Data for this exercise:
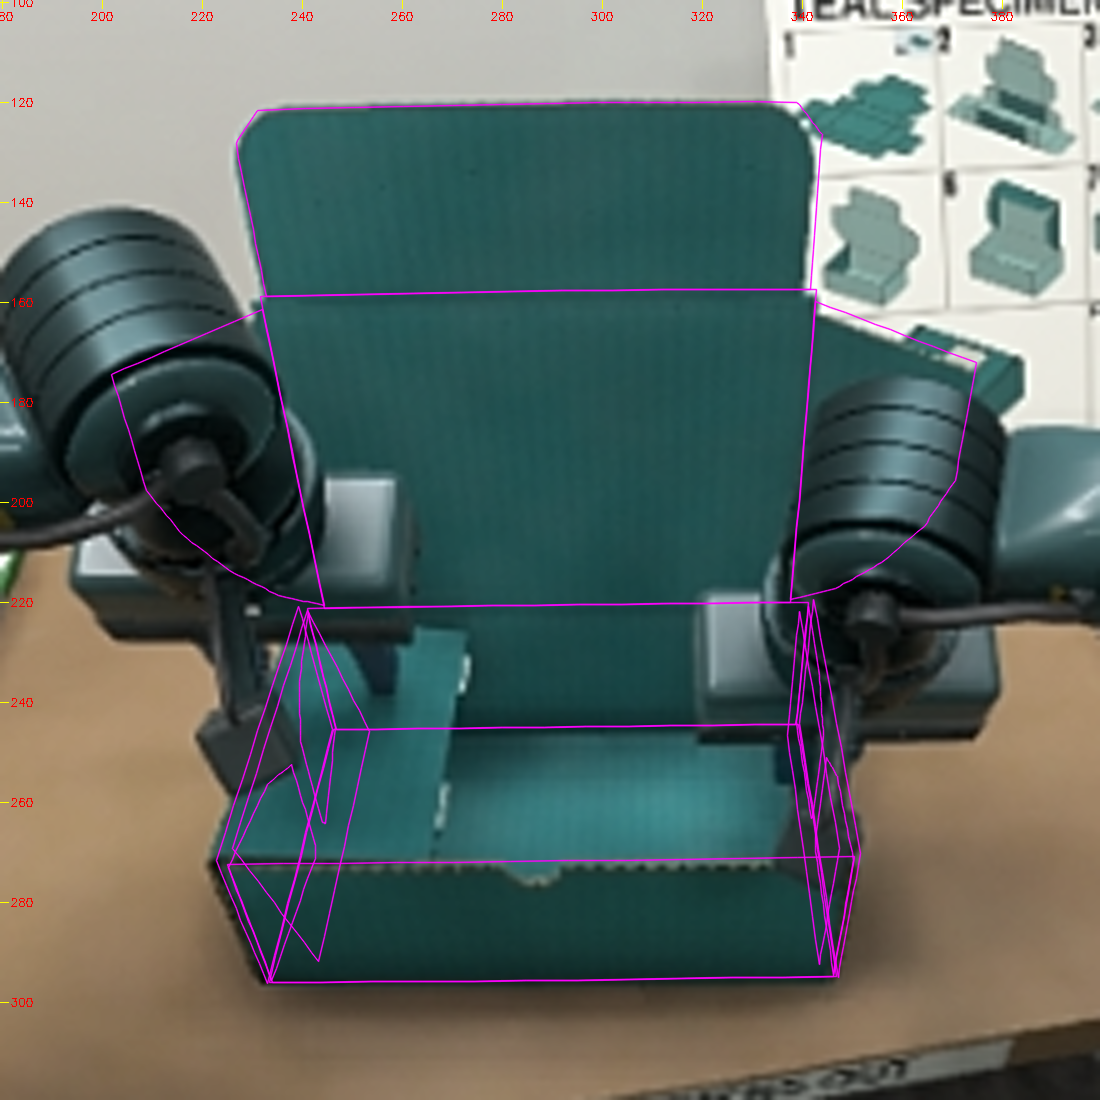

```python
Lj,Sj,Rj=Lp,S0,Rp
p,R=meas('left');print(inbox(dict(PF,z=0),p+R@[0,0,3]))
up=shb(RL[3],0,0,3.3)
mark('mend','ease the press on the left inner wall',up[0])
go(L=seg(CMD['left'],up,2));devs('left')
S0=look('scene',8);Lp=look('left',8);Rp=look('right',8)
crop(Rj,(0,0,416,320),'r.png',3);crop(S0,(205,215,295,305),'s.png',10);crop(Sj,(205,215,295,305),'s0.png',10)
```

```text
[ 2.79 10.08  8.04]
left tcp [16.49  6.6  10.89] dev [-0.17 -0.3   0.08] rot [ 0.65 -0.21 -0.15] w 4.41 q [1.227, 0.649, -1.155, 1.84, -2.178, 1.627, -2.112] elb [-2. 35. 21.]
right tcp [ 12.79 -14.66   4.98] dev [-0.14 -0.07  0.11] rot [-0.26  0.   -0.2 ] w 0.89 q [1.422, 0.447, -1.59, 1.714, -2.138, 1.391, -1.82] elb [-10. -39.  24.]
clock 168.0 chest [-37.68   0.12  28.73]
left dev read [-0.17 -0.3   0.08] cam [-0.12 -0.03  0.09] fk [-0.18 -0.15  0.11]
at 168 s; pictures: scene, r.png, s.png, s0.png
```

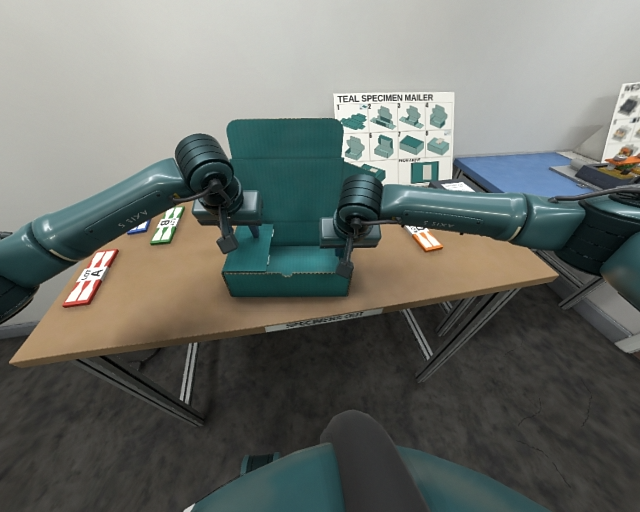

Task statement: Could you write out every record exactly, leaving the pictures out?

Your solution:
```python
Lj,Sj,Rj=Lp,S0,Rp
p,R=meas('left');print(inbox(dict(PF,z=0),p+R@[0,0,3]))
up=shb(RL[3],0,0,3.3)
mark('mend','ease the press on the left inner wall',up[0])
go(L=seg(CMD['left'],up,2));devs('left')
S0=look('scene',8);Lp=look('left',8);Rp=look('right',8)
crop(Rj,(0,0,416,320),'r.png',3);crop(S0,(205,215,295,305),'s.png',10);crop(Sj,(205,215,295,305),'s0.png',10)
```

```text
[ 2.79 10.08  8.04]
left tcp [16.49  6.6  10.89] dev [-0.17 -0.3   0.08] rot [ 0.65 -0.21 -0.15] w 4.41 q [1.227, 0.649, -1.155, 1.84, -2.178, 1.627, -2.112] elb [-2. 35. 21.]
right tcp [ 12.79 -14.66   4.98] dev [-0.14 -0.07  0.11] rot [-0.26  0.   -0.2 ] w 0.89 q [1.422, 0.447, -1.59, 1.714, -2.138, 1.391, -1.82] elb [-10. -39.  24.]
clock 168.0 chest [-37.68   0.12  28.73]
left dev read [-0.17 -0.3   0.08] cam [-0.12 -0.03  0.09] fk [-0.18 -0.15  0.11]
at 168 s; pictures: scene, r.png, s.png, s0.png
```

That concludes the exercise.